Never forget what the Pumpkin Spice Latte has done to fall. Starbucks’s PSL captained the S.S. Pumpkin and that ship isn’t sailing away anytime soon. Aside from the PSL, the pumpkin flavor has made its way into every grocery store shelf, cheap vodka and worst of all, the hearts of millions of Americans. The company has transformed fall from a season about watching football and pretending to care about foliage, to a season about consuming artificial “pumpkin” flavor. Nothing even tastes like pumpkin: it’s all cinnamon, and it’s all a lie. If action isn’t taken soon, Starbucks will ruin the Christmas season, like it has ruined autumn, with its new Fruit Cake Latte. The Starbucks red cup campaign has already invaded social media. It’s a way for people to express that it’s Christmas season, and that they’re enjoying it with a freakin’ Gingerbread Latte. With all the winter symbols, the red cup can’t be the primary way that people enjoy the season.

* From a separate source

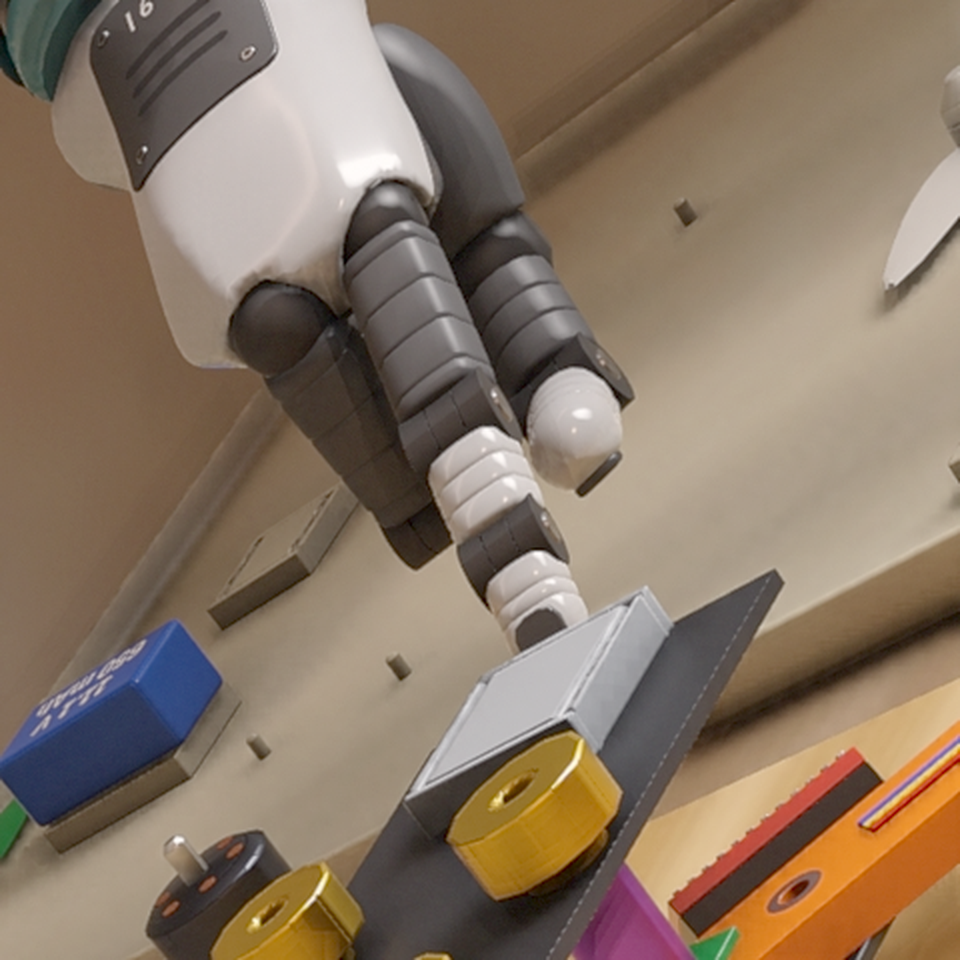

Just like relying on red solo cups to enjoy college, focusing your holiday cheer on the Starbucks red cup is a superficial way to experience winter. It’s ridiculous to let a piece of cardboard become a cultural icon. A current social media contest run by Starbucks encourages people to post a picture of their red cup that celebrates its “beauty and magic.” Beauty and magic? For a disposable coffee cup that contains an overpriced drink? It’s possible to see God in all things, sure, but trying to encapsulate the meaning of a season into a cup? That makes the time of year as cheap and disposable as the red cup itself. No one should suffer through burnt Dean’s Beans, and no one can tell you how to spend your money, but no self

respecting person would ever actively #redcup. Instagramming a picture of a red cup demonstrates one’s willingness to be a corporate pawn. It’s surrender of your soul as free advertising for the company. The hashtag doesn’t portray a superior “bougie” status, it suggests the level of ignorance that is necessary to pay five dollars for foamy syrup and milk. It’s difficult for people to speak out against the seasonal drink crisis that’s happening. People get defensive and call out “Pumpkin Spice Grinch” or “Peppermint Mocha Scrooge.” They claim that if you don’t like a Caramel Brulée Latte, then your soul must be as black as you like your coffee. But it’s this fear of criticism that has appeased the coffee giant into conquering all of the holiday season. People should be allowed to speak out against seasonal drinks. If we can’t, then all of the other aspects of the holiday season will drown in a sugary sea of peppermint extract and latte foam. November and December are about snow, overplaying “All I Want for Christmas is You” and spending time with loved ones. Binge drinking peppermint mochas or eggnog lattes extracts the true sweetness from the seasons. Just like the flavors within the red cup, they are artificial means to enjoy winter and fall. I don’t want a lot for Christmas, but there is just one thing I need: people need to calm down with the PSLs and red cups. Let’s take back the holiday season before the Starbucks mermaid replaces Santa Claus and starts leaving lattes under the Christmas tree. If you do choose to drink from a red cup this holiday season, please do so responsibly.